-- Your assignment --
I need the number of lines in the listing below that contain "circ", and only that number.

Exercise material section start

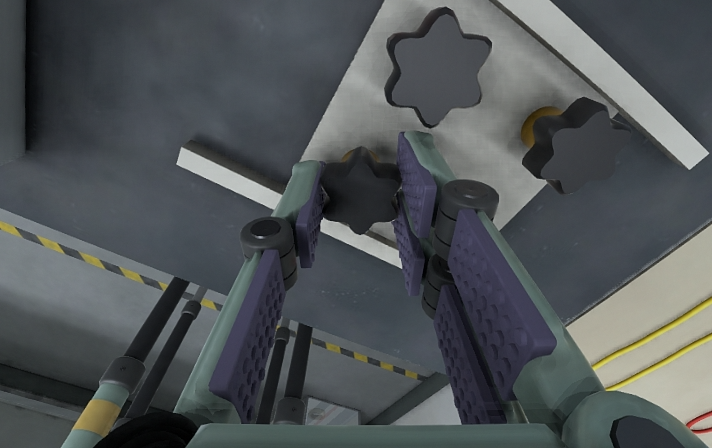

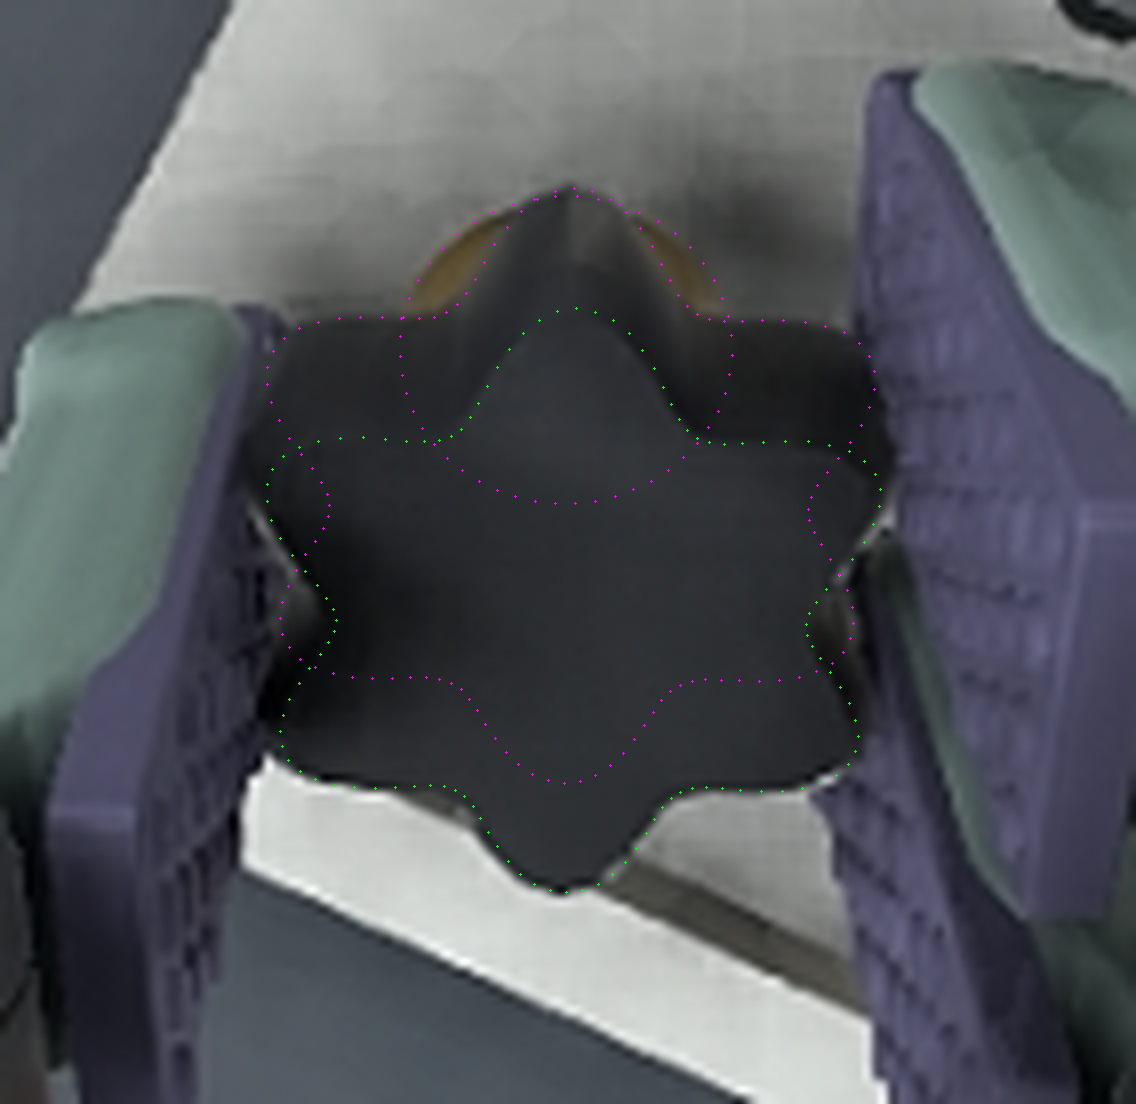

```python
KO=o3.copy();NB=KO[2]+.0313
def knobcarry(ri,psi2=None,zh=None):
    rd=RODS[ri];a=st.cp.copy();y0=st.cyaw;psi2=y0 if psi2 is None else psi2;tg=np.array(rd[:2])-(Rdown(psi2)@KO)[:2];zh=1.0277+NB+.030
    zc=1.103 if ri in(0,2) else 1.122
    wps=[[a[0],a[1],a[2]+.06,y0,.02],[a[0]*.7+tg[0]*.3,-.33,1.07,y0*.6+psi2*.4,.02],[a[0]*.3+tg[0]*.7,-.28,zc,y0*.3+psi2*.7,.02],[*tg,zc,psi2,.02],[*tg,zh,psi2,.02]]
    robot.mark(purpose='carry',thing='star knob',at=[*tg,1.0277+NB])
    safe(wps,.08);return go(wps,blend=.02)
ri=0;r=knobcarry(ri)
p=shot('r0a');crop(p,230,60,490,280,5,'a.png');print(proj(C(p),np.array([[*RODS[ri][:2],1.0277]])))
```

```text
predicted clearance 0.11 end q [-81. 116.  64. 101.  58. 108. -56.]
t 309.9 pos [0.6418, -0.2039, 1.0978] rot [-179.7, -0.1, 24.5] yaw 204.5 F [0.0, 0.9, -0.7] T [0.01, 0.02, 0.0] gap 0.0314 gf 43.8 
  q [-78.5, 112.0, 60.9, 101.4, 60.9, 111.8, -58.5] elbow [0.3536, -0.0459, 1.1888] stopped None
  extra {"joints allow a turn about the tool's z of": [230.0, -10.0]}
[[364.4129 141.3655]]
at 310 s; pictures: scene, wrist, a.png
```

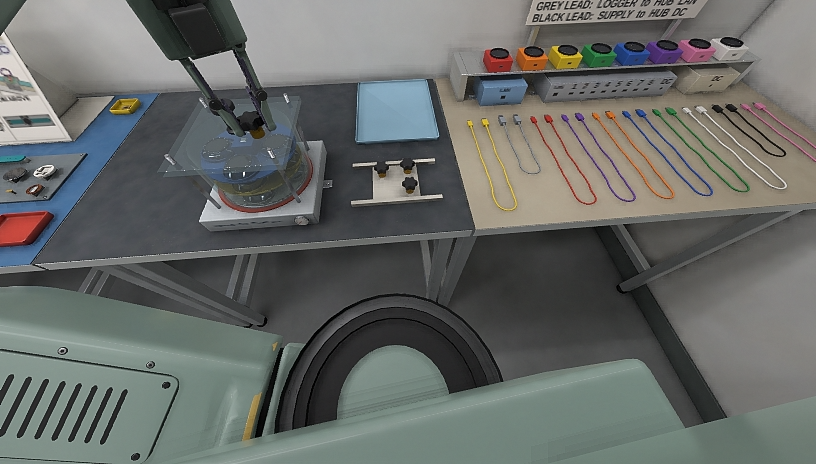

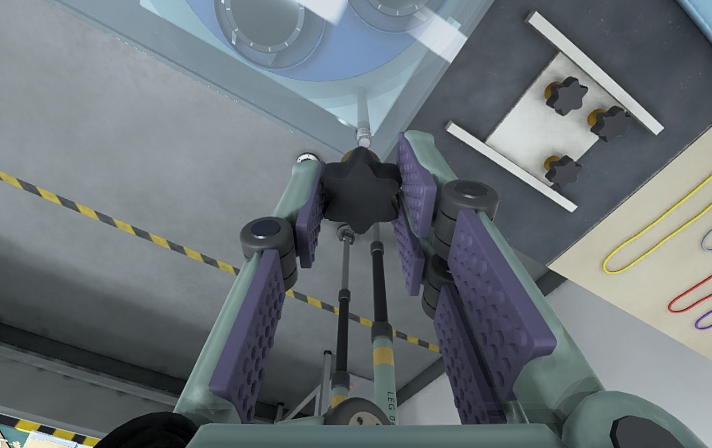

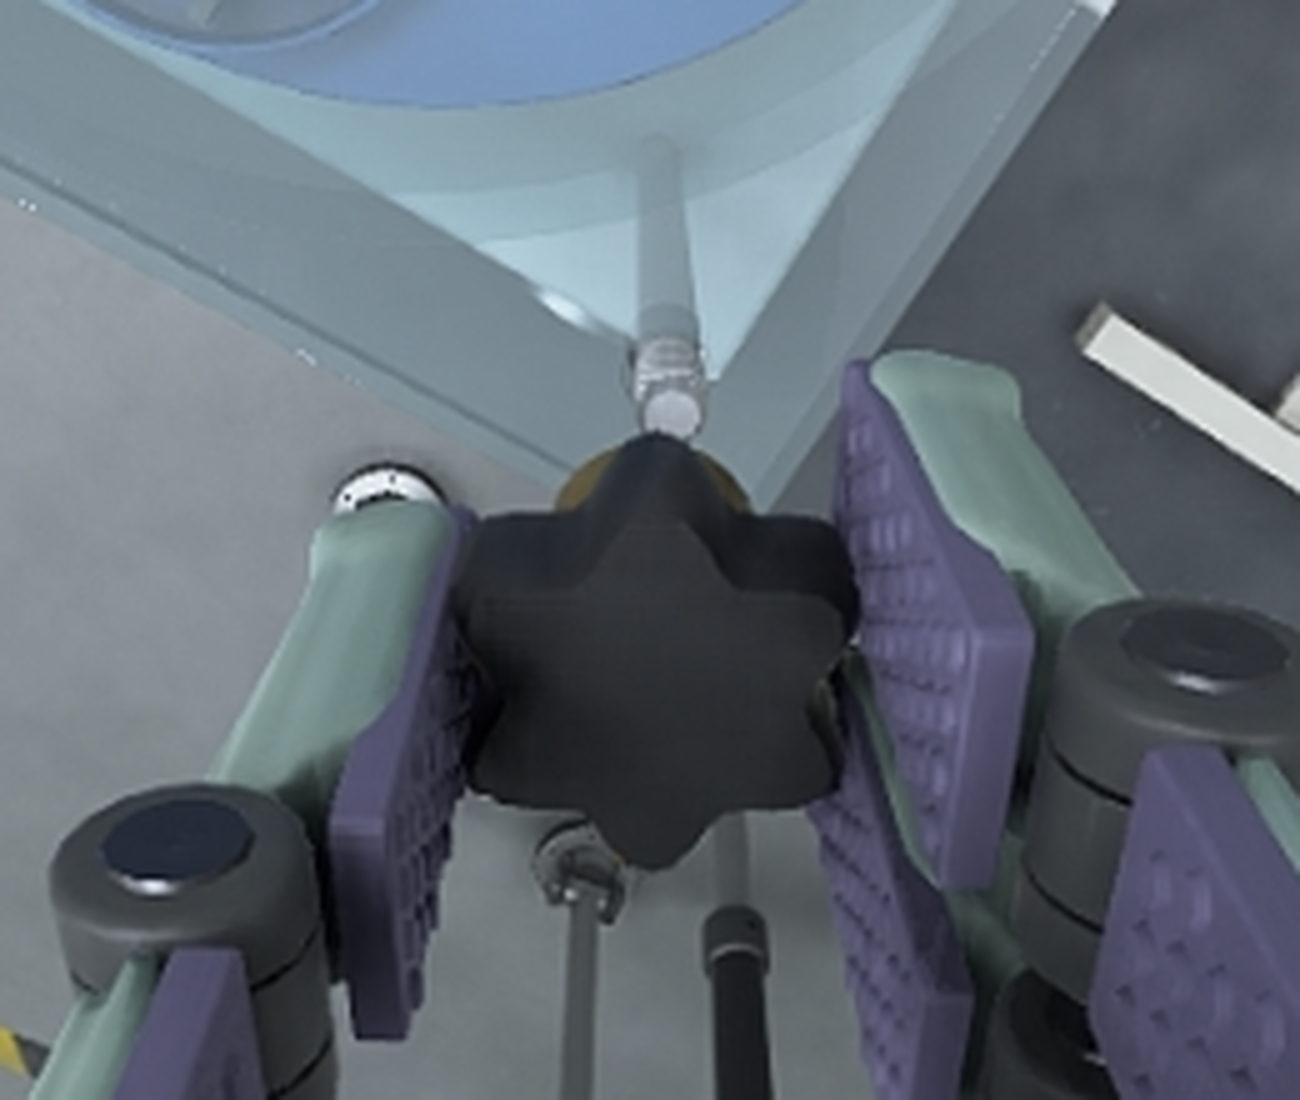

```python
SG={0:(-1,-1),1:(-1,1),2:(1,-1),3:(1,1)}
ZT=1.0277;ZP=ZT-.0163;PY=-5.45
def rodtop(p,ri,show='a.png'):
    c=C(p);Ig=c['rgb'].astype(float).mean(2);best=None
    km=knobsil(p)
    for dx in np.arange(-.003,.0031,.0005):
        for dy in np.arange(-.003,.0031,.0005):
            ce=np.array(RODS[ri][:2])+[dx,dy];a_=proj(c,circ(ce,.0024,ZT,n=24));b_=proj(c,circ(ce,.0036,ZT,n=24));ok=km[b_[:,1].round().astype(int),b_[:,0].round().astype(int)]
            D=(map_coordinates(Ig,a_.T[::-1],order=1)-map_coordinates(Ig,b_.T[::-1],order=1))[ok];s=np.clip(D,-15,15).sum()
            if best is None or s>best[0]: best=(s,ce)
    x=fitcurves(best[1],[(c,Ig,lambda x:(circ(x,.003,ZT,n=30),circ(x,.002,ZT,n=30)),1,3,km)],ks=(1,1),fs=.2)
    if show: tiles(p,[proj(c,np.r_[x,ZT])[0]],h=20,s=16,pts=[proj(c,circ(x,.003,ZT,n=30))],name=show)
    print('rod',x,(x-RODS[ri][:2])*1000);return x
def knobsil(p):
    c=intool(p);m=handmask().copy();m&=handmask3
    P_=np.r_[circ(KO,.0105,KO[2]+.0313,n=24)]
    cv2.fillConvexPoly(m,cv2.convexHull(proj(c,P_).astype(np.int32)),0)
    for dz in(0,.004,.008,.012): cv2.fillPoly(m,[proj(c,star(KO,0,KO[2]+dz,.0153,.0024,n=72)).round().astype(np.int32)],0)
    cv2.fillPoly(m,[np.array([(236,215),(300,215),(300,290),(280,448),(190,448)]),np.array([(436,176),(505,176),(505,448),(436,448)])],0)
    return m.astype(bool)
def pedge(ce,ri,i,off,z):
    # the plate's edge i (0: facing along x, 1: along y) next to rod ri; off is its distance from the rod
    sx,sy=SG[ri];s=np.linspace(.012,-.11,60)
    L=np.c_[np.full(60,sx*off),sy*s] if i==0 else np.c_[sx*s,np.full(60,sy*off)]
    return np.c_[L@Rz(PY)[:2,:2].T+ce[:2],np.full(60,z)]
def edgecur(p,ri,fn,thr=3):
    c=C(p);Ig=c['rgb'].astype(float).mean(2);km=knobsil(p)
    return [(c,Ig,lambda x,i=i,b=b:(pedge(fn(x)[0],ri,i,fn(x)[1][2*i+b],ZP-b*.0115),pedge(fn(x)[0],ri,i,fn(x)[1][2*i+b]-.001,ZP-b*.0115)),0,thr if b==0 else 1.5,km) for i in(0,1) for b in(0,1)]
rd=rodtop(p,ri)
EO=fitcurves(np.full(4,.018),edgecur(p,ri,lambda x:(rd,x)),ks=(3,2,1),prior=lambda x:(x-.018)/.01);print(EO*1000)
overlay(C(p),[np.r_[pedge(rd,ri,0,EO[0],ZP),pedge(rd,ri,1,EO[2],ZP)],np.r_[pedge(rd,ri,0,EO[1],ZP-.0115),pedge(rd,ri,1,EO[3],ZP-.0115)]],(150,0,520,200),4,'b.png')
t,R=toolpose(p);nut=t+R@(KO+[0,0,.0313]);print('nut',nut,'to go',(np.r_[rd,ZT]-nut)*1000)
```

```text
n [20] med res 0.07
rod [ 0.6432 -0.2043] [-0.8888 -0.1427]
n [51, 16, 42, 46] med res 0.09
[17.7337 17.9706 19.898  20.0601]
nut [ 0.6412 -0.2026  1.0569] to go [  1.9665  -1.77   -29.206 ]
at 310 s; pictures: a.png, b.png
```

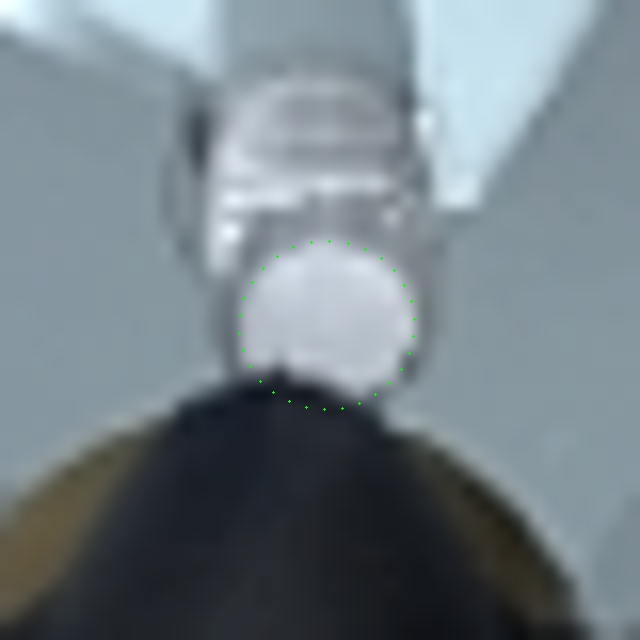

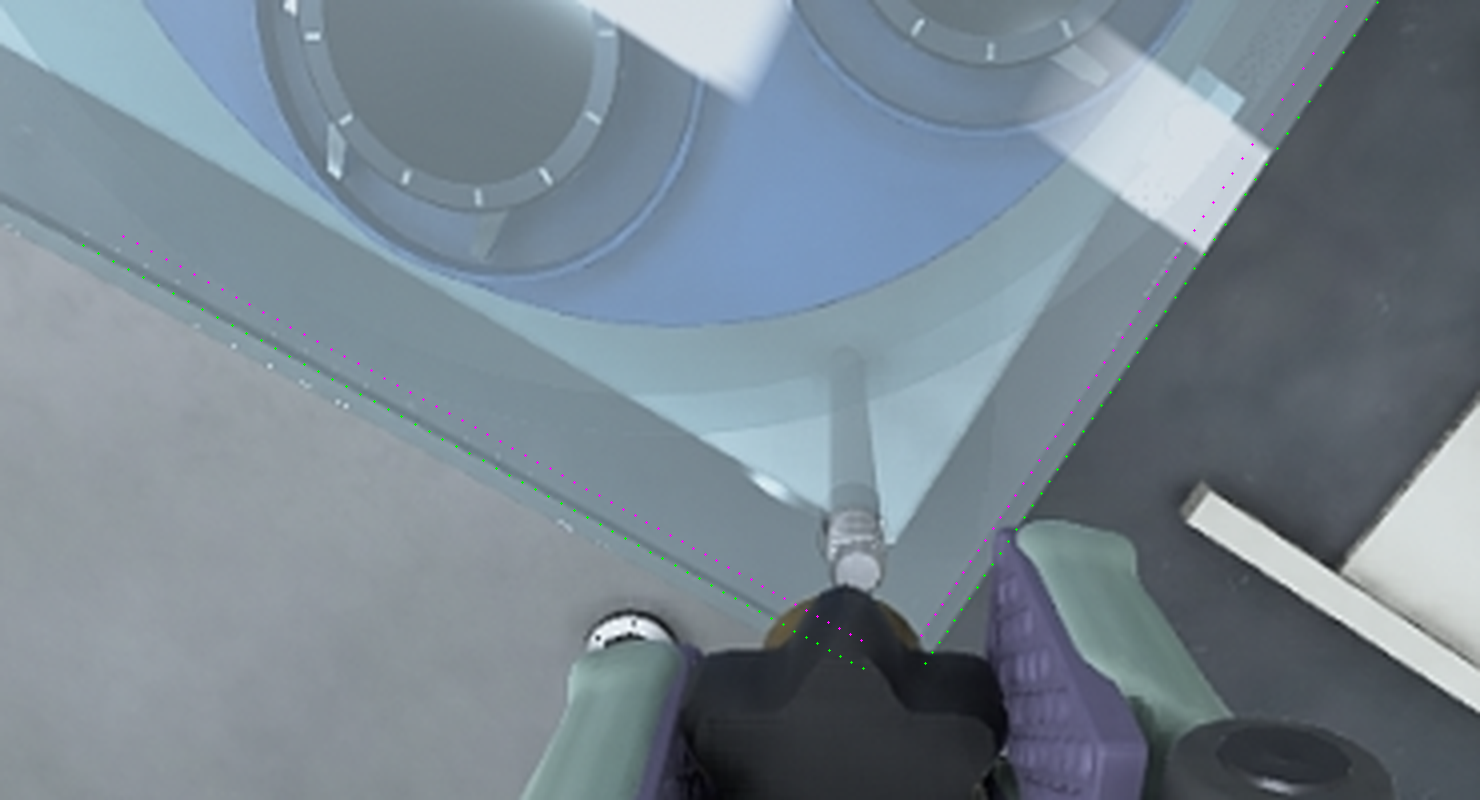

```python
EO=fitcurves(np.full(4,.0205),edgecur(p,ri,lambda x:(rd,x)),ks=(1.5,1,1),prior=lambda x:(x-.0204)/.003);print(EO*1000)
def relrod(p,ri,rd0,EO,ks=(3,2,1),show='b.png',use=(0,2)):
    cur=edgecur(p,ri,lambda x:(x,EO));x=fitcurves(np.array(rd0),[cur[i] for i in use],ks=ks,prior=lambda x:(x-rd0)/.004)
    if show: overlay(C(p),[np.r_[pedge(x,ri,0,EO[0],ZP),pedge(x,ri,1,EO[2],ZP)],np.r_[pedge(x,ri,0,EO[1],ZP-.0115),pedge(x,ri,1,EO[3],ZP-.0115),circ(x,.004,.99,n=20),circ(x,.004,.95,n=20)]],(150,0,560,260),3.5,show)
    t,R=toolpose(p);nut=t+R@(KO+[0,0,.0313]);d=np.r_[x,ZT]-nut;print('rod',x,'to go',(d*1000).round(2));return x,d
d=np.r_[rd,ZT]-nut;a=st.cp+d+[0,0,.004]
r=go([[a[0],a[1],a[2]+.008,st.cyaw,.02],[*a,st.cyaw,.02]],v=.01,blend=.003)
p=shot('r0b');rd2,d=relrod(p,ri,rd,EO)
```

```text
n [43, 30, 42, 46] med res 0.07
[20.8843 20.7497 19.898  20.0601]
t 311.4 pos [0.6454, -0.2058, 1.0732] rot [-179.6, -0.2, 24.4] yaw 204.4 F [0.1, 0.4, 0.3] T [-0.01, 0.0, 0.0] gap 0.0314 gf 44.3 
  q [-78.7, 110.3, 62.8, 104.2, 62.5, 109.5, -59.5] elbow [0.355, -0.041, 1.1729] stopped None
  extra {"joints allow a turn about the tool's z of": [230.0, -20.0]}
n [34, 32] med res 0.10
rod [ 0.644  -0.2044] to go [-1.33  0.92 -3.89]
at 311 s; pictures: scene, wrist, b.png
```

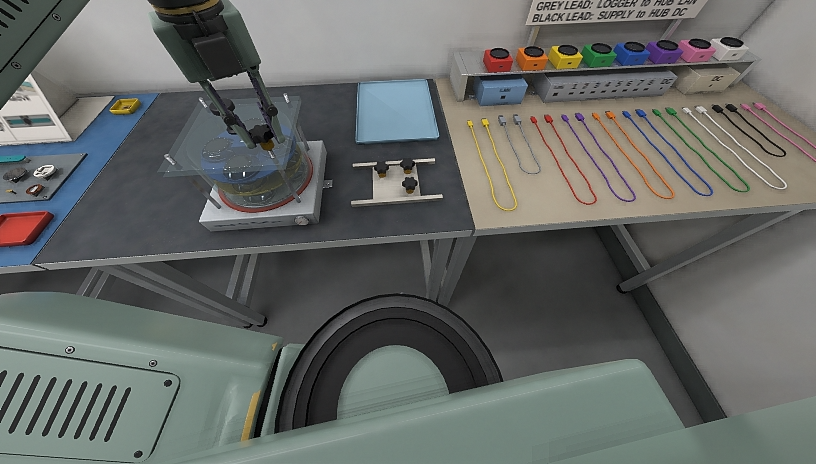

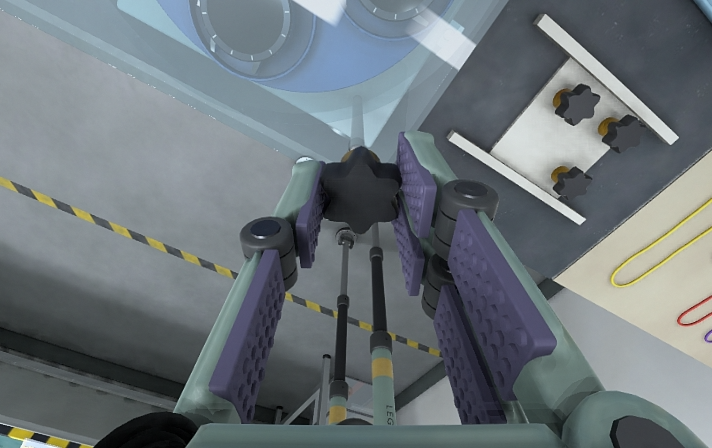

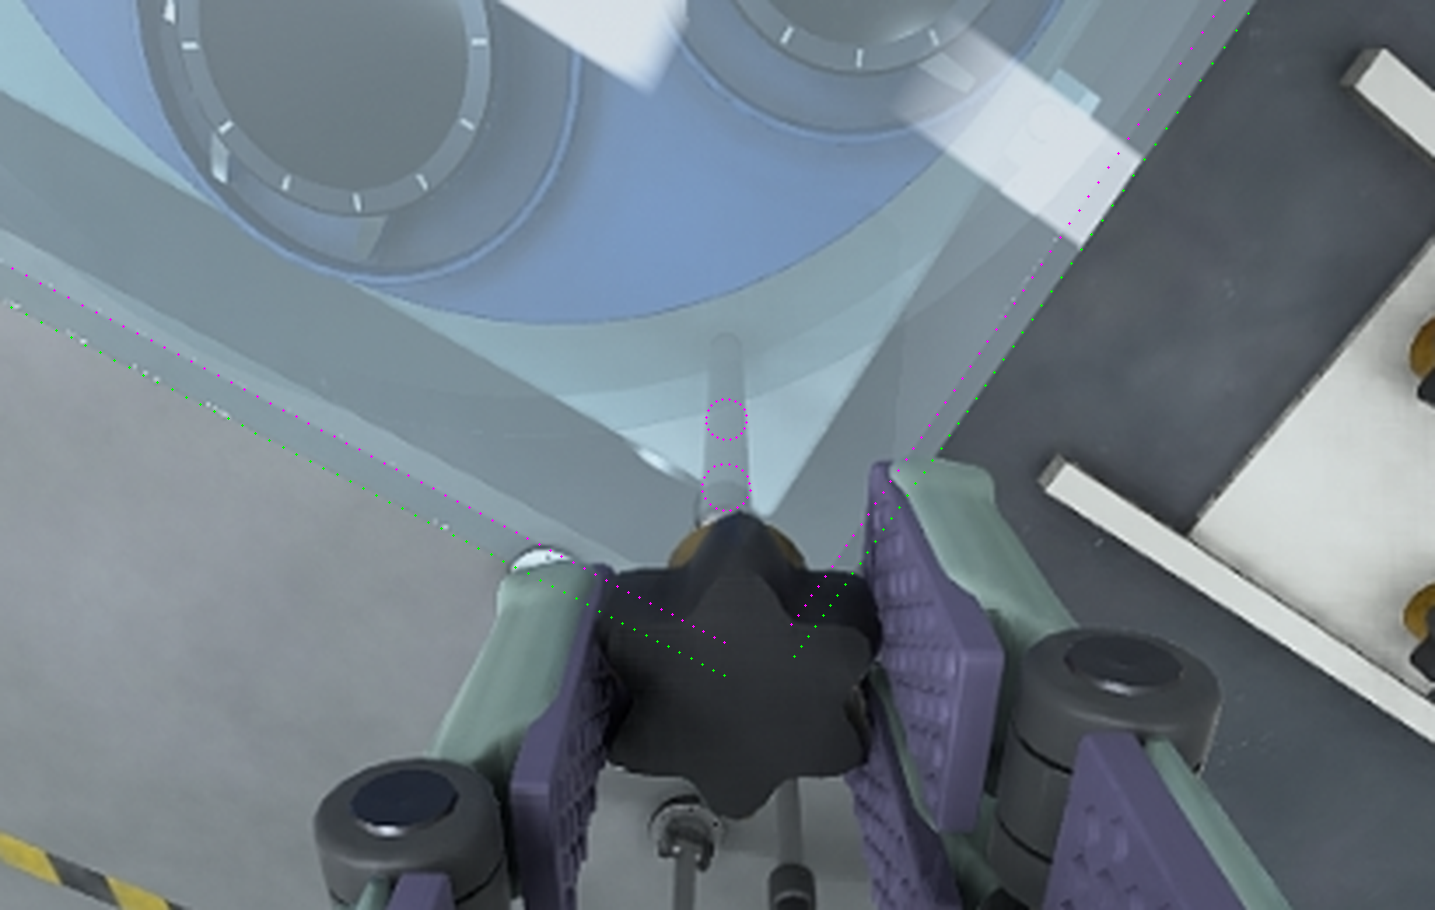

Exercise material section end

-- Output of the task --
5